The collaboration worked so well that the group went on to play at the 2009 Penny Arcade Expo alongside acts like Jonathan Coulton and MC Frontalot. “PAX was just kind of a monster,” Henry says. “I mean, it was just huge in scale, and being on a stage that big and in front of so many people, it was the kind of thing where it’s epic, but at the same time there isn’t as much of a personal connection with the audience compared to something like MAGFest, where you’re right in people’s faces. They were both pretty grand for completely different reasons.”

And in yet another milestone, the band recently released Varia Suite, a full album of Metroid Metal music with better production and more lively performances than Henry’s solo work. You can stream all 14 tracks for free or download the full album for $8.

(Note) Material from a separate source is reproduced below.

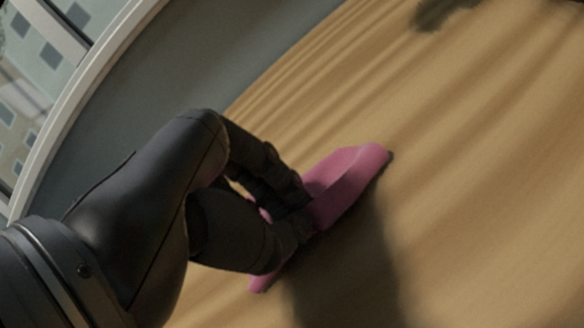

Fans of Henry’s music have plenty more to look forward to in 2010. “I just recently got invited to do some work for an upcoming game soundtrack, an indie soundtrack,” Henry says. “Something small, nothing huge, but something that I’ve thought about doing for a while.” Decidedly less small was the news that Metroid Metal will be playing at the inaugural PAX East in Boston this March, fresh on the heels of their performance at MAGFest 8 last weekend. And with their live shows getting more frequent, fans are only getting hungrier for more. “I’m getting all kinds of weird requests for like certain bosses from Metroid Prime 3,” he says, “and I don’t even remember some of that music.” Ah, well. Beats hearing “Freebird!”